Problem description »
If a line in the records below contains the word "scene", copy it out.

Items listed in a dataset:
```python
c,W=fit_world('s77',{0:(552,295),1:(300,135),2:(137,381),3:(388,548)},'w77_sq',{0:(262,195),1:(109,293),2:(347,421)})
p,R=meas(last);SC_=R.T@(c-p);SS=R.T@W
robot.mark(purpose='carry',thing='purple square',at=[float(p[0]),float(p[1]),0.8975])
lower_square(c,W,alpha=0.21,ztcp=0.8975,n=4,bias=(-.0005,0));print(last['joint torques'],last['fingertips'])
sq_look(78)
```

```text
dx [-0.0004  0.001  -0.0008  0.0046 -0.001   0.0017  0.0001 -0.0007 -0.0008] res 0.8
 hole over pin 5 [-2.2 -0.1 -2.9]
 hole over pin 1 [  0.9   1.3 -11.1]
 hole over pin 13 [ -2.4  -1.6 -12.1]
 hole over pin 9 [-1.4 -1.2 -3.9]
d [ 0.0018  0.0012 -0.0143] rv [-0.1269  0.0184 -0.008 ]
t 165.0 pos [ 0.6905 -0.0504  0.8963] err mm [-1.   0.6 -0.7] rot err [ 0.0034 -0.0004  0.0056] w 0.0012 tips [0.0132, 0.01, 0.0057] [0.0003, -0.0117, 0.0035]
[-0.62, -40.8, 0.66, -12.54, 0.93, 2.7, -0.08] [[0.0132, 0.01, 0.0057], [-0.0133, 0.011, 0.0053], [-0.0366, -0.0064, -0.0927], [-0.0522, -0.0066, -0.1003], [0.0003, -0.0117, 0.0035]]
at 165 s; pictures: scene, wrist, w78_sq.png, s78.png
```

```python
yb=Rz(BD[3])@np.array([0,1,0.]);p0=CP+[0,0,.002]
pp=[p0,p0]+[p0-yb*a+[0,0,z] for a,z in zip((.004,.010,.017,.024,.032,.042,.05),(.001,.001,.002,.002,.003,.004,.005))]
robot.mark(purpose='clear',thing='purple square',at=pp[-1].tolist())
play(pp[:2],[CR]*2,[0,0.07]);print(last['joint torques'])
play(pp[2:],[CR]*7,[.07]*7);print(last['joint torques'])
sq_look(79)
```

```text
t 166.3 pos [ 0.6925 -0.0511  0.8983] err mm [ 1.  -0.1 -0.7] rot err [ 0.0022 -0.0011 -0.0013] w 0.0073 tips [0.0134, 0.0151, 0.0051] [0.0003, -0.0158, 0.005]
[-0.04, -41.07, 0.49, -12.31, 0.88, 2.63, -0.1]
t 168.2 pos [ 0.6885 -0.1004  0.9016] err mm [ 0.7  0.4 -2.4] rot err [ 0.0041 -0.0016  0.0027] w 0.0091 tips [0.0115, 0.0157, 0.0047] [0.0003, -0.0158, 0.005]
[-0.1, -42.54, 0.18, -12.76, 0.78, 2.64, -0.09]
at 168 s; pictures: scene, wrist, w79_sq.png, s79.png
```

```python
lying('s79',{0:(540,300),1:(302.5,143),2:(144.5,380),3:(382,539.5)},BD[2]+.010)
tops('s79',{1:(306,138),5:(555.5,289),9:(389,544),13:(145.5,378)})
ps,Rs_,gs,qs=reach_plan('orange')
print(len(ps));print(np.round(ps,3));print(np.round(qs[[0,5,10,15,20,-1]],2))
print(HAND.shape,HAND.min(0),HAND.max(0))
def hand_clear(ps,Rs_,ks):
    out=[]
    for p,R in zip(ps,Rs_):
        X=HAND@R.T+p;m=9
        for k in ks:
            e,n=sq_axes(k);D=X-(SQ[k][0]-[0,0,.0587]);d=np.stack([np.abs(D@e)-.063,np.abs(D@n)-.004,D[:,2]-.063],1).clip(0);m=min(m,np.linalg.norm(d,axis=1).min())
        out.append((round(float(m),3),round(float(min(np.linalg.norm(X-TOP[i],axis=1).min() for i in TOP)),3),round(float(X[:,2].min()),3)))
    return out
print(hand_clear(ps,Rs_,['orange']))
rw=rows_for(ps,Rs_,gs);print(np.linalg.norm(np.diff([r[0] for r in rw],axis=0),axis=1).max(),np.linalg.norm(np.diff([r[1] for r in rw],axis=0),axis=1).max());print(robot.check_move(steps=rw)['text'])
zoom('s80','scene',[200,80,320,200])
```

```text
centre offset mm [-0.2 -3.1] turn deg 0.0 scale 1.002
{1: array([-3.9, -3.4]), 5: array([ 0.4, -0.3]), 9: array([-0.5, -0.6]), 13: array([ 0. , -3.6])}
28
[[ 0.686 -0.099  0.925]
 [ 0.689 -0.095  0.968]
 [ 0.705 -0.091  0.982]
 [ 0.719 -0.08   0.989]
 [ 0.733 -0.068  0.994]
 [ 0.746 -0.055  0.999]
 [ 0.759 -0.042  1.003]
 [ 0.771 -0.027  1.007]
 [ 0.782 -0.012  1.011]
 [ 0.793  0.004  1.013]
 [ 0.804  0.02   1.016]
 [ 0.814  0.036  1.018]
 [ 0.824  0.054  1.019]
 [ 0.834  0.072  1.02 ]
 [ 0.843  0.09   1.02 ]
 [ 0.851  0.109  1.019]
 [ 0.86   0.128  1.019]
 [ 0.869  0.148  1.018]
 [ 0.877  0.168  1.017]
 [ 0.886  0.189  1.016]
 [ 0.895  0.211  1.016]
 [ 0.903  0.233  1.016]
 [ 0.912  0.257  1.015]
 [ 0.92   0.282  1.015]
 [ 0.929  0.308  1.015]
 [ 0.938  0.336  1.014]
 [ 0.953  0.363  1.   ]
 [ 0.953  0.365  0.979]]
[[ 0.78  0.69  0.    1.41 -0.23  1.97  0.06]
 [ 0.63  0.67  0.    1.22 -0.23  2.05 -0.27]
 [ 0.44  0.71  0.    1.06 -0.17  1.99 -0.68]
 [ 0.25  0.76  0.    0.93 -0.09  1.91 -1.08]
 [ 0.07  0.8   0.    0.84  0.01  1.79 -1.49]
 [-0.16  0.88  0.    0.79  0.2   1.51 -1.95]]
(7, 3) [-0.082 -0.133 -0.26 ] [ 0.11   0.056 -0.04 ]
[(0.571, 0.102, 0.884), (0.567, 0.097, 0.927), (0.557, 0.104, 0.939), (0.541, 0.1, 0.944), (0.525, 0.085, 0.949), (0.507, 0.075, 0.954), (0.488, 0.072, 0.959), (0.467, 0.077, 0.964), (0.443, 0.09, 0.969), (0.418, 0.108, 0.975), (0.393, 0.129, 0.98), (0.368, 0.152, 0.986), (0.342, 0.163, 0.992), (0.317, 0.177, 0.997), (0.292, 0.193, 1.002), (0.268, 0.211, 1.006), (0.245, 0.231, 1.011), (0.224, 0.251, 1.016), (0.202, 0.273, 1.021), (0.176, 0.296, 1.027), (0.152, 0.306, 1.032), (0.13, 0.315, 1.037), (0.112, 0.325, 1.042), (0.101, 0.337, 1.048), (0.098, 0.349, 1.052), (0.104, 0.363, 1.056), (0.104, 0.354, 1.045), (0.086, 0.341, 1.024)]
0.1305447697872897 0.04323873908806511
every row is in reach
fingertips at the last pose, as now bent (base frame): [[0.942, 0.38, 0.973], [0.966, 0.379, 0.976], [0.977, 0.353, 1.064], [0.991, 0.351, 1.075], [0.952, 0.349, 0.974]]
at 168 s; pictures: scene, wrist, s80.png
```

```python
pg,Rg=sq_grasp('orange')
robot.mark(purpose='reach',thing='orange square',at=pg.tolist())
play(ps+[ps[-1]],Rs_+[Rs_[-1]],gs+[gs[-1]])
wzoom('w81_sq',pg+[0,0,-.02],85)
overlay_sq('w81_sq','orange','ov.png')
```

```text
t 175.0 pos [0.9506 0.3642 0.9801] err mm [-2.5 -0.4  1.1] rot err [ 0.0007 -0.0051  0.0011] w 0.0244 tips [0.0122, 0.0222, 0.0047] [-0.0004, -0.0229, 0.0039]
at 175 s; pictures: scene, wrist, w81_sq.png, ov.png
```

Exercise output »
at 165 s; pictures: scene, wrist, w78_sq.png, s78.png
at 168 s; pictures: scene, wrist, w79_sq.png, s79.png
zoom('s80','scene',[200,80,320,200])
at 168 s; pictures: scene, wrist, s80.png
at 175 s; pictures: scene, wrist, w81_sq.png, ov.png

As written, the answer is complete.